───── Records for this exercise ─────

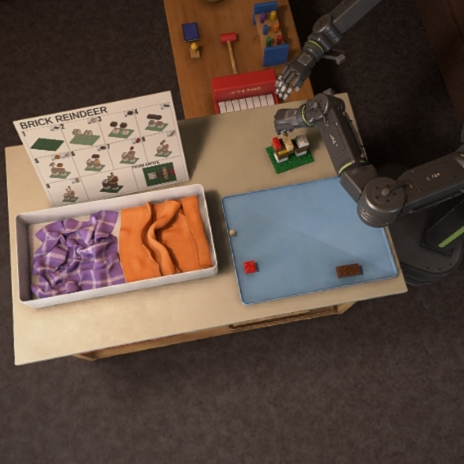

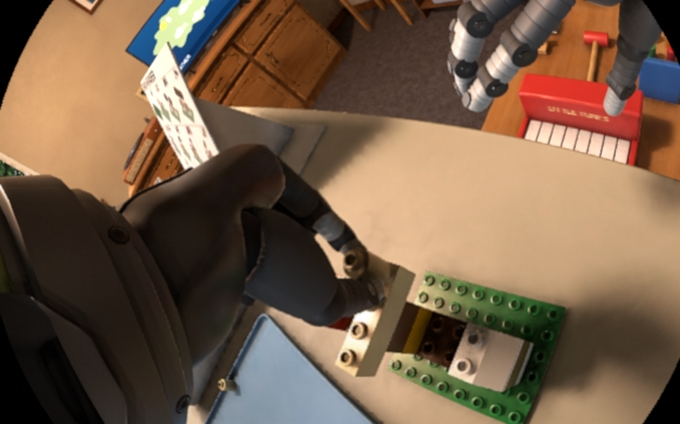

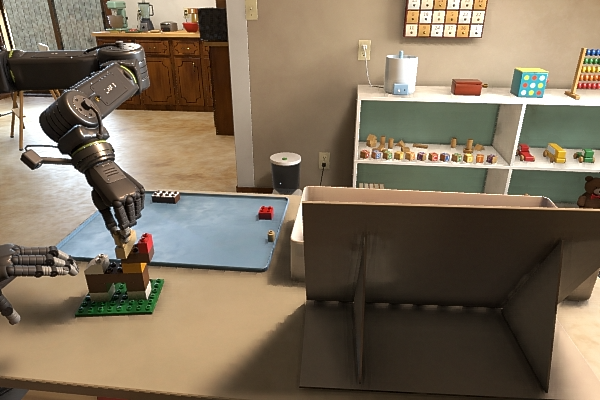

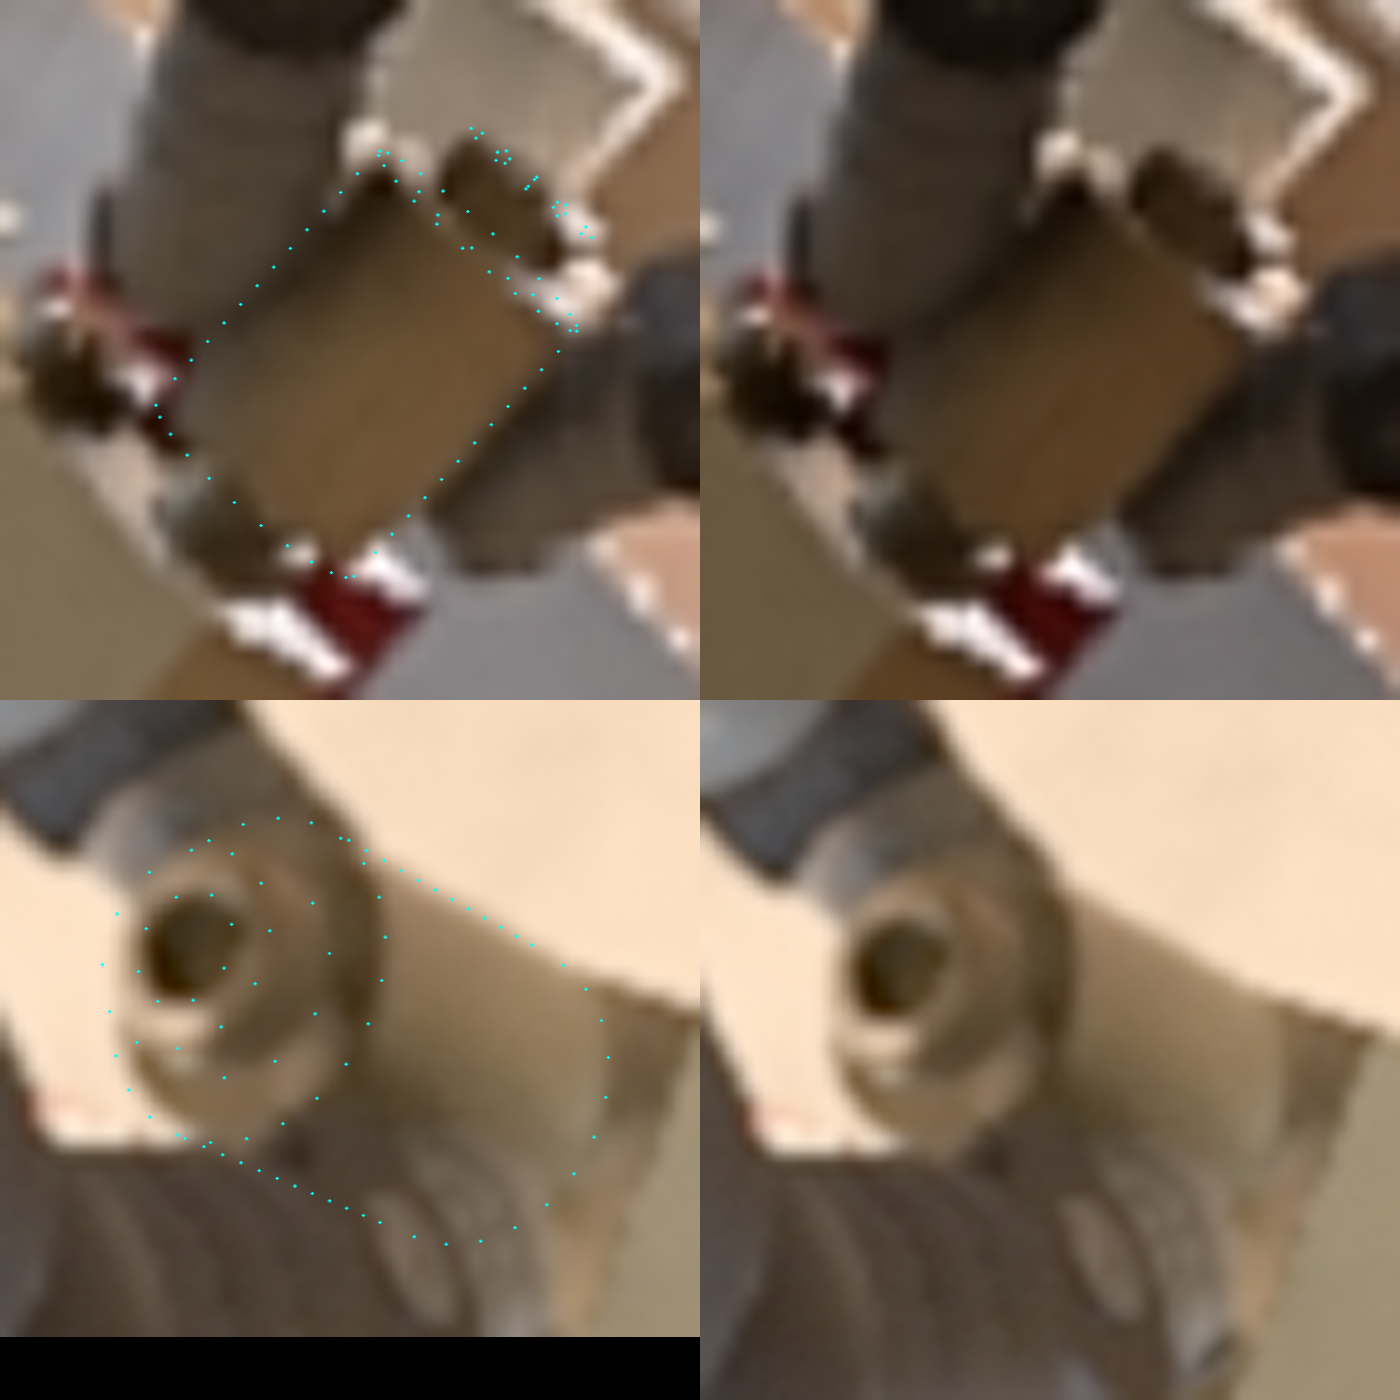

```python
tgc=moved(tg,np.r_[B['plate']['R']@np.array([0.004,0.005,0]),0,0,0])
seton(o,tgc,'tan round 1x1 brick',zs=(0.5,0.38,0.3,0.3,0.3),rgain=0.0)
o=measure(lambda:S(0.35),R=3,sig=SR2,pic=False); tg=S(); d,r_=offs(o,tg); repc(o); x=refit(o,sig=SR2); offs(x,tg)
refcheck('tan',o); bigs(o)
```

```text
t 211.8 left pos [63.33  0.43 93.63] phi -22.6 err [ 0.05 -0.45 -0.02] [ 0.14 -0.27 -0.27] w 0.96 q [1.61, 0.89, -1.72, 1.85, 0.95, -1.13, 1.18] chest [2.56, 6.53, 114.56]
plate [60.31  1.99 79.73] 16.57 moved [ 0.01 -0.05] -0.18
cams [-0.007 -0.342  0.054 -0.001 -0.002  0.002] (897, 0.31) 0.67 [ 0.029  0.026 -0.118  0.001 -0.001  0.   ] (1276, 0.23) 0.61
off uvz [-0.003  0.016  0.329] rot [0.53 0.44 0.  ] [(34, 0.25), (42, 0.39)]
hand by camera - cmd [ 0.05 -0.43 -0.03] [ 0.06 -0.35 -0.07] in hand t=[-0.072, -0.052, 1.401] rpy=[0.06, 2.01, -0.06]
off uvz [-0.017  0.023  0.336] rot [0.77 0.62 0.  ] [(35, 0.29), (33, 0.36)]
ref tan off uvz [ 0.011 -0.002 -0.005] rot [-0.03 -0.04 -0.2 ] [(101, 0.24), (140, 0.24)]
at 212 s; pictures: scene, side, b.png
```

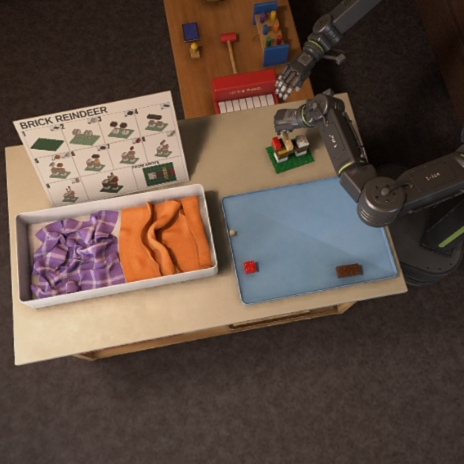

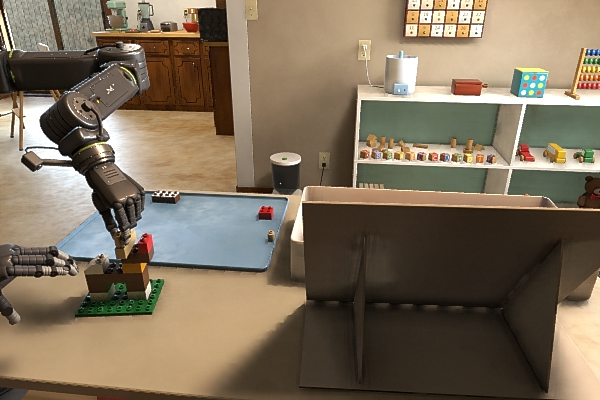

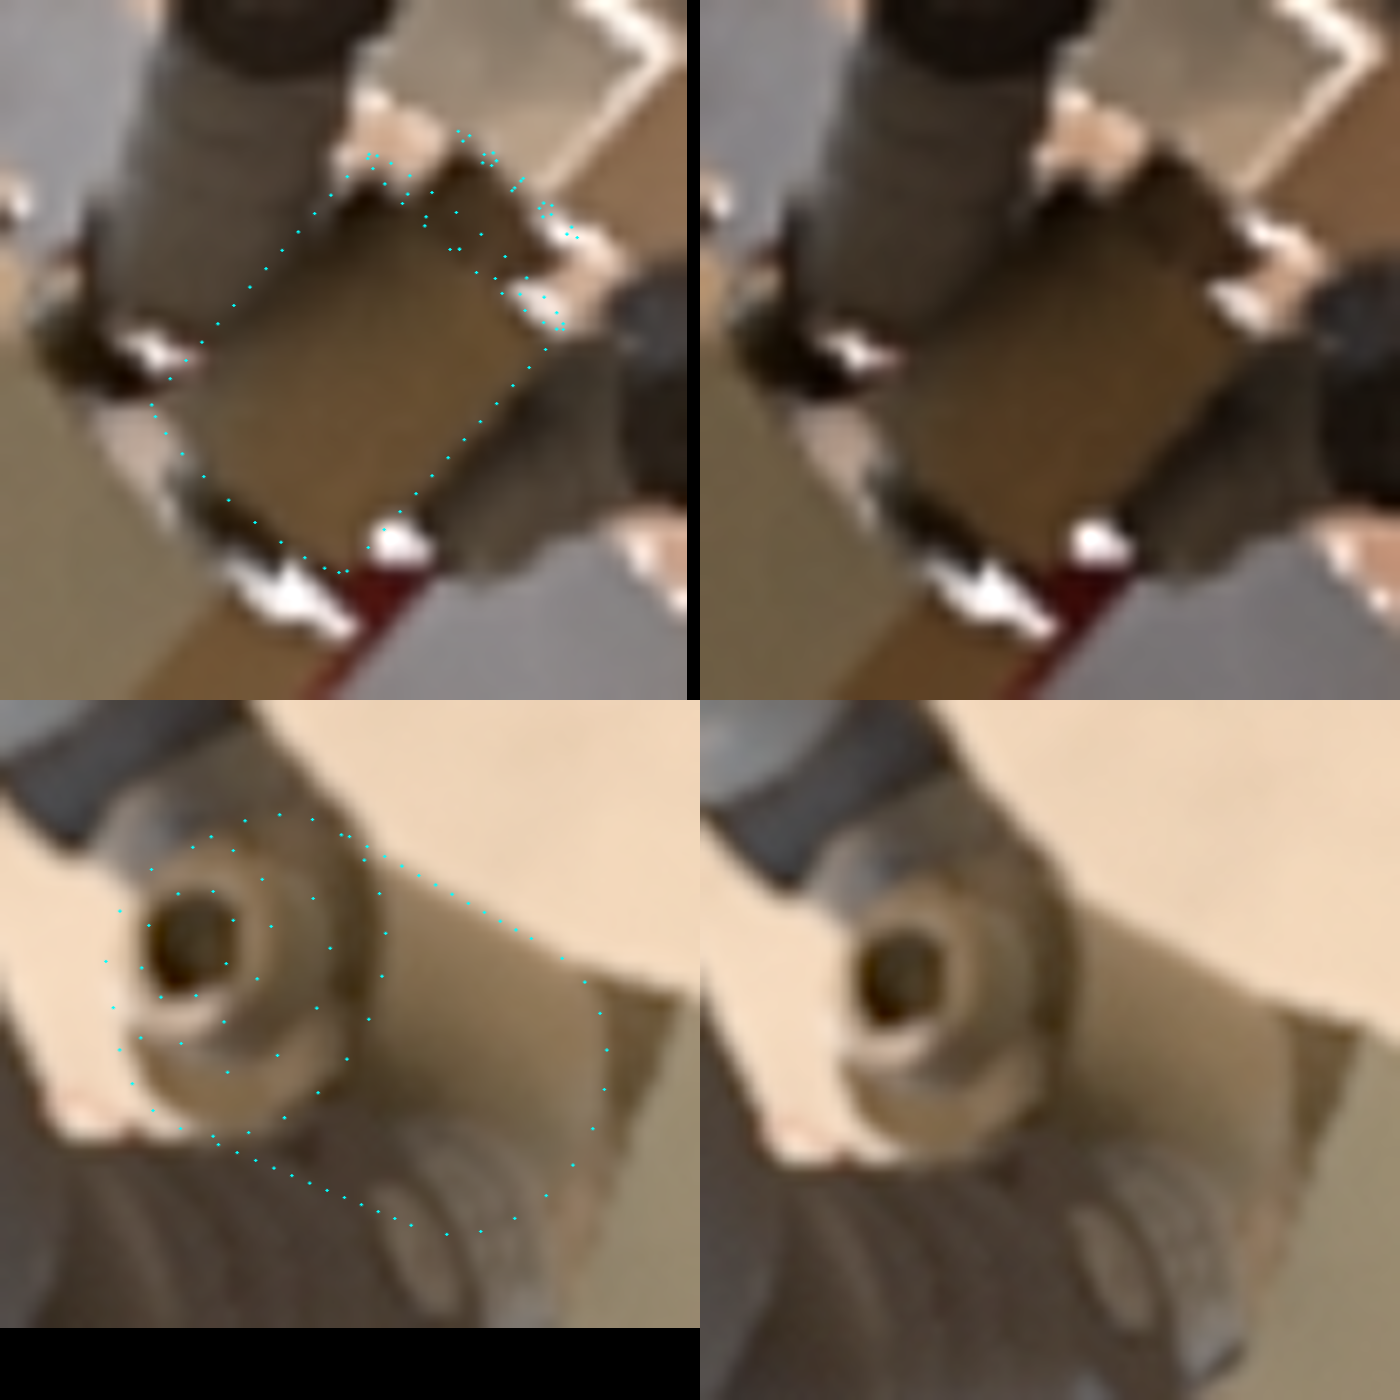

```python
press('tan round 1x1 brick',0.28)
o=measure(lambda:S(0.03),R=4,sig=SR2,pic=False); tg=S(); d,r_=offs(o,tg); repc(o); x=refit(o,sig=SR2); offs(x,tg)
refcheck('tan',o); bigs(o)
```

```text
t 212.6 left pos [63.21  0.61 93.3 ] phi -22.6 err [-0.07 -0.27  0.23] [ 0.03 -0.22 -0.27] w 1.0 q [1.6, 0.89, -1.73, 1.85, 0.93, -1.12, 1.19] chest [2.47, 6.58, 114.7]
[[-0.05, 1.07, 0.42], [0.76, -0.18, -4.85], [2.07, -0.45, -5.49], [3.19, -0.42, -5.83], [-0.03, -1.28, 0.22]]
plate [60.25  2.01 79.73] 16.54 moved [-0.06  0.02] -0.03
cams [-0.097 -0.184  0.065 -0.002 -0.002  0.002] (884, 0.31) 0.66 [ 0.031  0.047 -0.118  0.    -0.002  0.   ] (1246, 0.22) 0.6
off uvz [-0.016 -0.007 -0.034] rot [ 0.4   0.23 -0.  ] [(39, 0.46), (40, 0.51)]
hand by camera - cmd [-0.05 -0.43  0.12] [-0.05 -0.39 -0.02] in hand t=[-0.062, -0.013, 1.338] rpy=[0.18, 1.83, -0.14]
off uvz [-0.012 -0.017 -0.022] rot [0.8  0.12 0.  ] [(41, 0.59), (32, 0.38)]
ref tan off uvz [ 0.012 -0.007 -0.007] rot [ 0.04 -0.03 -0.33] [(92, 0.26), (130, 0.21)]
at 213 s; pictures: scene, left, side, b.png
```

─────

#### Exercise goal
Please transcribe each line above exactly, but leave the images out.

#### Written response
```python
tgc=moved(tg,np.r_[B['plate']['R']@np.array([0.004,0.005,0]),0,0,0])
seton(o,tgc,'tan round 1x1 brick',zs=(0.5,0.38,0.3,0.3,0.3),rgain=0.0)
o=measure(lambda:S(0.35),R=3,sig=SR2,pic=False); tg=S(); d,r_=offs(o,tg); repc(o); x=refit(o,sig=SR2); offs(x,tg)
refcheck('tan',o); bigs(o)
```

```text
t 211.8 left pos [63.33  0.43 93.63] phi -22.6 err [ 0.05 -0.45 -0.02] [ 0.14 -0.27 -0.27] w 0.96 q [1.61, 0.89, -1.72, 1.85, 0.95, -1.13, 1.18] chest [2.56, 6.53, 114.56]
plate [60.31  1.99 79.73] 16.57 moved [ 0.01 -0.05] -0.18
cams [-0.007 -0.342  0.054 -0.001 -0.002  0.002] (897, 0.31) 0.67 [ 0.029  0.026 -0.118  0.001 -0.001  0.   ] (1276, 0.23) 0.61
off uvz [-0.003  0.016  0.329] rot [0.53 0.44 0.  ] [(34, 0.25), (42, 0.39)]
hand by camera - cmd [ 0.05 -0.43 -0.03] [ 0.06 -0.35 -0.07] in hand t=[-0.072, -0.052, 1.401] rpy=[0.06, 2.01, -0.06]
off uvz [-0.017  0.023  0.336] rot [0.77 0.62 0.  ] [(35, 0.29), (33, 0.36)]
ref tan off uvz [ 0.011 -0.002 -0.005] rot [-0.03 -0.04 -0.2 ] [(101, 0.24), (140, 0.24)]
at 212 s; pictures: scene, side, b.png
```




```python
press('tan round 1x1 brick',0.28)
o=measure(lambda:S(0.03),R=4,sig=SR2,pic=False); tg=S(); d,r_=offs(o,tg); repc(o); x=refit(o,sig=SR2); offs(x,tg)
refcheck('tan',o); bigs(o)
```

```text
t 212.6 left pos [63.21  0.61 93.3 ] phi -22.6 err [-0.07 -0.27  0.23] [ 0.03 -0.22 -0.27] w 1.0 q [1.6, 0.89, -1.73, 1.85, 0.93, -1.12, 1.19] chest [2.47, 6.58, 114.7]
[[-0.05, 1.07, 0.42], [0.76, -0.18, -4.85], [2.07, -0.45, -5.49], [3.19, -0.42, -5.83], [-0.03, -1.28, 0.22]]
plate [60.25  2.01 79.73] 16.54 moved [-0.06  0.02] -0.03
cams [-0.097 -0.184  0.065 -0.002 -0.002  0.002] (884, 0.31) 0.66 [ 0.031  0.047 -0.118  0.    -0.002  0.   ] (1246, 0.22) 0.6
off uvz [-0.016 -0.007 -0.034] rot [ 0.4   0.23 -0.  ] [(39, 0.46), (40, 0.51)]
hand by camera - cmd [-0.05 -0.43  0.12] [-0.05 -0.39 -0.02] in hand t=[-0.062, -0.013, 1.338] rpy=[0.18, 1.83, -0.14]
off uvz [-0.012 -0.017 -0.022] rot [0.8  0.12 0.  ] [(41, 0.59), (32, 0.38)]
ref tan off uvz [ 0.012 -0.007 -0.007] rot [ 0.04 -0.03 -0.33] [(92, 0.26), (130, 0.21)]
at 213 s; pictures: scene, left, side, b.png
```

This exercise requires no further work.